Bei einer nur vorläufigen Regelung sind im Übrigen auch die Folgen eines mehrfachen Obhutswechsels zu berücksichtigen, die für das Kind im Falle einer abweichenden Entscheidung im Hauptsacheverfahren eintreten würden (BVerfG FamRZ 2009, 676).
Normenkette
BGB § 1671 Abs. 1; FamFG § 49
Verfahrensgang
AG Idar-Oberstein (Aktenzeichen 813 F 489/23) |
Tenor
1. Die Beschwerde des Antragstellers gegen den Beschluss des Amtsgerichts - Familiengericht - Idar-Oberstein vom 27.11.2023, Aktenzeichen 813 F 489/23 eA, wird zurückgewiesen.
2. Die Kosten des Beschwerdeverfahrens trägt der Antragsteller.
3. Der Verfahrenswert für das Beschwerdeverfahren wird auf 2.000,00 EUR festgesetzt.
4. Der Verfahrenskostenhilfeantrag des Antragstellers für das Beschwerdeverfahren wird zurückgewiesen.
5. Der Antragsgegnerin wird für das Beschwerdeverfahren mit Wirkung ab dem 18.01.2024 Verfahrenskostenhilfe ohne Zahlungsanordnung bewilligt.

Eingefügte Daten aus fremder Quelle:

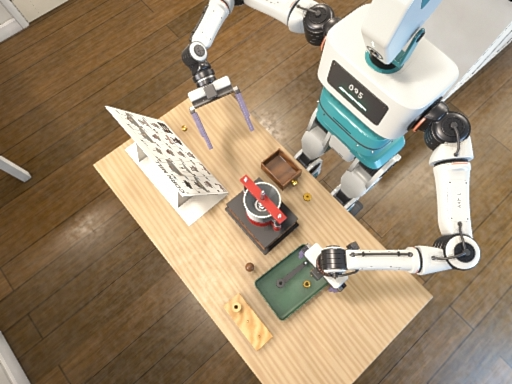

Ihr wird Rechtsanwalt Kirchhoff zur Vertretung in diesem Verfahren beigeordnet.
Gründe
I. Die Beteiligten sind bereits seit 2019 getrenntlebende Eheleute und Eltern der Kinder M. und E. Nachdem die Antragsgegnerin Anfang Oktober 2023 unter Mitnahme der Kinder zu ihrer Schwester nach P. verzogen war, streiten die Eltern über deren Lebensmittelpunkt. Der Antragsteller forderte, ihm das Aufenthaltsbestimmungsrecht zu übertragen, da die Kinder bis zum plötzlichen Umzug der Antragsgegnerin ihren Lebensmittelpunkt in I. hatten, dort in Schule und Kindergarten integriert waren und nahezu täglich Umgang mit ihm als Vater hatten.

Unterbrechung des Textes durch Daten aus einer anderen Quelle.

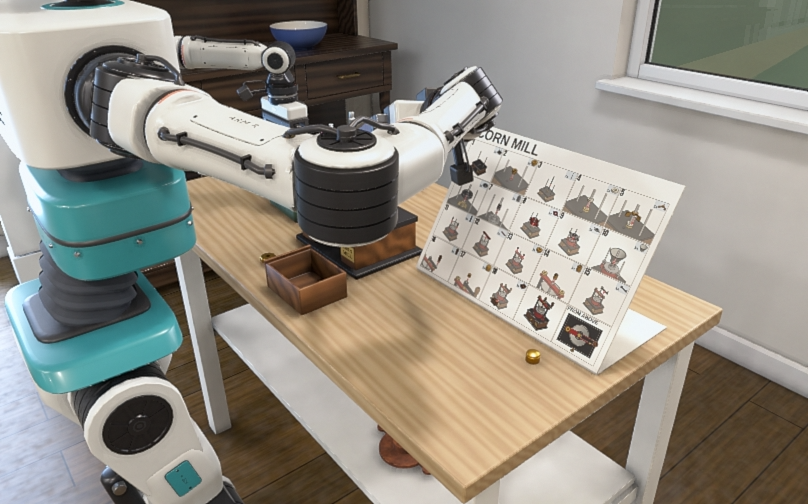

Im Zuge seiner Ermittlungen hat das Amtsgericht den Kindern einen Verfahrensbeistand bestellt, die Beteiligten einschließlich der Kinder am 18.10.2023 persönlich angehört sowie die von der Antragsgegnerin als Bedrohung ihrer Person interpretierten Sprachnachrichten im Anschluss an den Anhörungstermin zur Kontrolle übersetzen lassen. Auf den hierüber aufgenommenen Vermerk wird Bezug genommen.

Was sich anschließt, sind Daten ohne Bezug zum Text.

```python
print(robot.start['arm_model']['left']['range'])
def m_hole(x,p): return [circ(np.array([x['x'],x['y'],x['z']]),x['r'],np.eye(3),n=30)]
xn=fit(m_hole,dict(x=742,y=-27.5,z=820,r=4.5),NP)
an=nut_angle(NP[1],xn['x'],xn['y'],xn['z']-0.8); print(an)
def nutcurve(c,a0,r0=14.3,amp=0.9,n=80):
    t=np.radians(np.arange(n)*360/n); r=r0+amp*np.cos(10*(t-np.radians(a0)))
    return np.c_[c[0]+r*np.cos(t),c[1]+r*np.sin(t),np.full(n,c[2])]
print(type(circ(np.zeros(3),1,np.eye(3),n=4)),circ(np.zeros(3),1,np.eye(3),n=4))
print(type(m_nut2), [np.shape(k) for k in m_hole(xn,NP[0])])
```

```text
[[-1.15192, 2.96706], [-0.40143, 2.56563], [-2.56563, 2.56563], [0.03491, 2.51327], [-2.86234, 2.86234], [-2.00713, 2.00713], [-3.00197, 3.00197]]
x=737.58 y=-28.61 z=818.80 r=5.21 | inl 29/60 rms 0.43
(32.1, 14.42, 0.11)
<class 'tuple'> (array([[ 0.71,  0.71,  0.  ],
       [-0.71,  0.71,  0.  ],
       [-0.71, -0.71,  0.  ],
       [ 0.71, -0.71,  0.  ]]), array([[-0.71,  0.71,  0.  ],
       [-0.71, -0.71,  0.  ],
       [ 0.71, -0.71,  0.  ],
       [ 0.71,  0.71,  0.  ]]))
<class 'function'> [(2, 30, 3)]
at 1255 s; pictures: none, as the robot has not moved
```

Das Amtsgericht hat die beantragte einstweilige Anordnung abgelehnt und stattdessen der Antragsgegnerin auf deren Antrag vom 16.10.2023 mit dem angefochtenen Beschluss das Aufenthaltsbestimmungsrecht sowie - als Annex - auch das Recht zur Regelung der Schul- und Kindergartenangelegenheiten für die gemeinsamen Kinder vorläufig übertragen.
Im zugehörigen Hauptsacheverfahren 813 F 494/23 wurde die Einholung eines familienpsychologischen Gutachtens angeordnet. Weiter hat das Amtsgericht von Amts wegen unter dem Aktenzeichen 813 F 524/23 ein Verfahren zur Regelung des Umgangsrechts des Antragstellers eingeleitet.
Das Amtsgericht hat seine Entscheidung damit begründet, dass die Kinder unter dem plötzlichen Umzug der Mutter augenscheinlich nicht litten und sich in der neuen Umgebung bereits gut eingefunden hätten. Zwar sei der Vater ebenfalls eine wichtige Bezugsperson für die Kinder, die alltäglichen Versorgungs- und Erziehungsaufgaben habe aber anscheinend bisher überwiegend die Mutter wahrgenommen. Eine Kindeswohlgefährdung sei daher mit dem Umzug nach P. nicht verbunden. Jedoch bedürfe die Erziehungseignung beider Eltern im Hinblick auf die behauptete mangelnde Bindungstoleranz der Mutter sowie die behauptete Gewalttätigkeit des Vaters im Hauptsacheverfahren noch näherer Überprüfung. Auch sei der Umgang des Vaters mit den Kindern regelungsbedürftig.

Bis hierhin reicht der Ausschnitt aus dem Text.